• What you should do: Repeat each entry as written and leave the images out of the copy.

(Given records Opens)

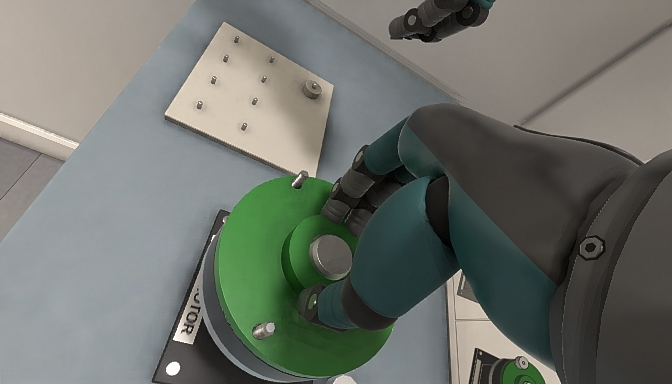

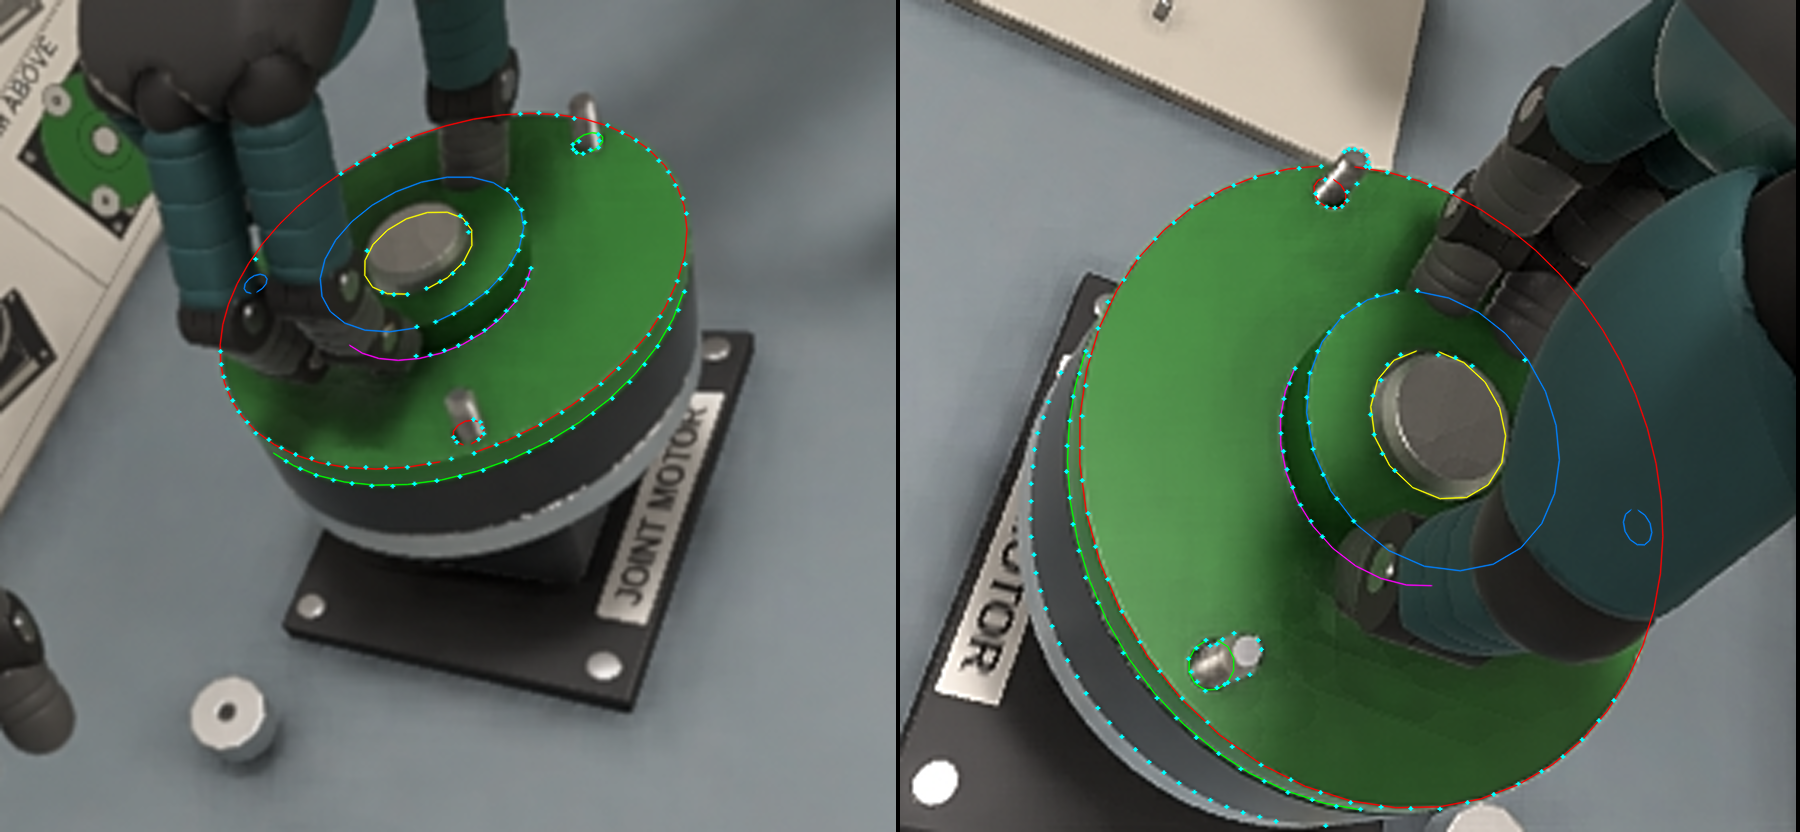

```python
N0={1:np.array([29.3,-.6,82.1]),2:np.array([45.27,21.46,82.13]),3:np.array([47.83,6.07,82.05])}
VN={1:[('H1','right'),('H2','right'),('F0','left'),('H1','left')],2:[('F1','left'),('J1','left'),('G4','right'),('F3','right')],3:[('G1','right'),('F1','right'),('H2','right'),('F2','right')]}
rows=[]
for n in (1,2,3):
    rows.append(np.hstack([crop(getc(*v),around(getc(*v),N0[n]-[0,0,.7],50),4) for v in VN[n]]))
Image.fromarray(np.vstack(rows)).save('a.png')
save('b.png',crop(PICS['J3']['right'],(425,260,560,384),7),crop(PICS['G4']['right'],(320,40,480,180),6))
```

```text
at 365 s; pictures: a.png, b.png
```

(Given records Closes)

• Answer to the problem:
```python
N0={1:np.array([29.3,-.6,82.1]),2:np.array([45.27,21.46,82.13]),3:np.array([47.83,6.07,82.05])}
VN={1:[('H1','right'),('H2','right'),('F0','left'),('H1','left')],2:[('F1','left'),('J1','left'),('G4','right'),('F3','right')],3:[('G1','right'),('F1','right'),('H2','right'),('F2','right')]}
rows=[]
for n in (1,2,3):
    rows.append(np.hstack([crop(getc(*v),around(getc(*v),N0[n]-[0,0,.7],50),4) for v in VN[n]]))
Image.fromarray(np.vstack(rows)).save('a.png')
save('b.png',crop(PICS['J3']['right'],(425,260,560,384),7),crop(PICS['G4']['right'],(320,40,480,180),6))
```

```text
at 365 s; pictures: a.png, b.png
```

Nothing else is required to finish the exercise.